Проклятая привычка к цитатам чуть не заставила ее добавить «разве что в саду Гесперид»,[181] но она пощадила чувства мистера Помфрета и сдержалась.
— Конечно нет. — Мистер Дженкин нервно потеребил белые ленты, спускавшиеся с ворота, и, словно защищаясь, завернулся в свою мантию с бархатными вставками. — Ну, пойду ловить тех, кто лазил.
— Доброй ночи, — сказала Гарриет.
— Доброй ночи, — ответил мистер Дженкин, учтиво приподняв шапочку. Затем резко повернулся к мистеру Помфрету: — Доброй ночи, сэр.
И решительно зашагал между столбов к Музеум-роуд, длинные широкие рукава колыхались в такт ходьбе. Гарриет и мистер Помфрет застыли в гробовом молчании — в таком молчании, после которого любое слово звучит как набат. Казалось, совершенно невозможно ни обсуждать произошедшее, ни продолжать прерванный разговор. Но, придя к молчаливому согласию, они развернулись к помощнику проктора спиной и двинулись обратно по Сент-Джайлс. Только когда они свернули налево и шли сквозь опустевший Загон, к мистеру Помфрету вернулся дар речи.
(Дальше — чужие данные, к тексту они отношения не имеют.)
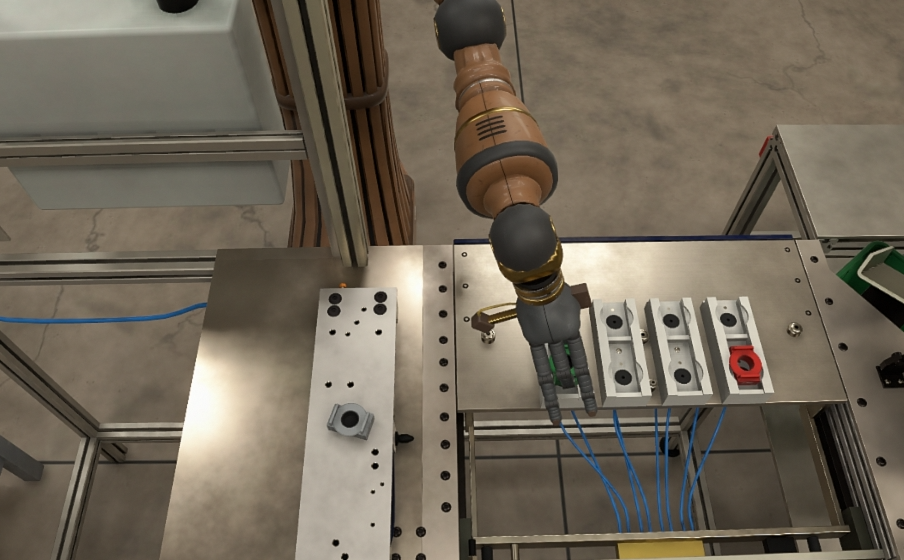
— Вот и выставил себя ослом, — горько промолвил он.
— Очень жаль, что так вышло, — отозвалась Гарриет. — И все равно я выглядела еще глупее. Я вообще чуть не сбежала. Но все хорошо, что хорошо кончается. Помощник проктора — человек порядочный и вряд ли станет придавать этому значение.
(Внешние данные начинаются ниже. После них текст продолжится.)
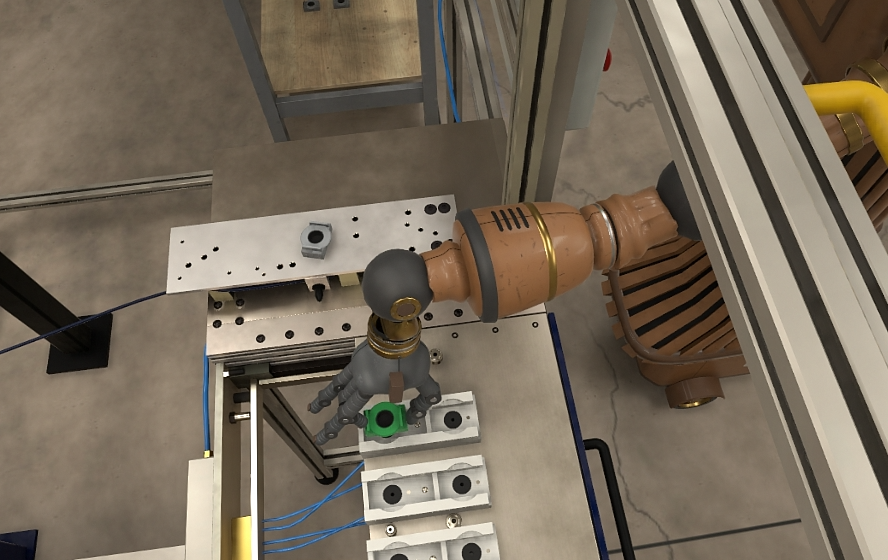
Она вспомнила, в очередной раз подавив смешок, что про старших членов колледжей непочтительно говорят «девчатничать». Интересно, а если член колледжа — женщина, скажут «мальчишничать»? Употребит ли это слово мистер Дженкин у себя в профессорской? Ее это не слишком беспокоило — пусть себе развлекается. В свои годы она уже знала: кинув камень в репутацию, вызовешь лишь мимолетную рябь в безмерном океане времени. Однако мистеру Помфрету мимолетная рябь казалась штормом. Он все дулся и бормотал что-то про «посмешище».
— Пожалуйста, не волнуйтесь вы так, — сказала Гарриет. — Это совершенно не страшно. Меня это нисколько не задело.
— Разумеется, — отрезал мистер Помфрет. — Вы же не принимаете меня всерьез. Обращаетесь со мной как с ребенком.
— Вовсе нет. Я вам очень благодарна. Ваши слова для меня — большая честь. Но право же, я никак не могу согласиться.
— Ладно, не стоит беспокойства, — сердито оборвал ее мистер Помфрет.
Как это грустно, подумала Гарриет. Быть отвергнутым в самых искренних чувствах — и так немалое испытание для юноши, но выставить эти чувства на посмешище — вдвойне невыносимо. Гарриет решила, что надо хоть как-то восстановить самоуважение молодого джентльмена.
— Послушайте, мистер Помфрет. Скорее всего, я вообще никогда не выйду замуж. Поверьте, вы тут ни при чем. Мы с вами были добрыми друзьями. Разве…
В ответ на эти банальности мистер Помфрет грустно фыркнул:
— Полагаю, у вас есть другой?
— Какое право вы имеете об этом спрашивать?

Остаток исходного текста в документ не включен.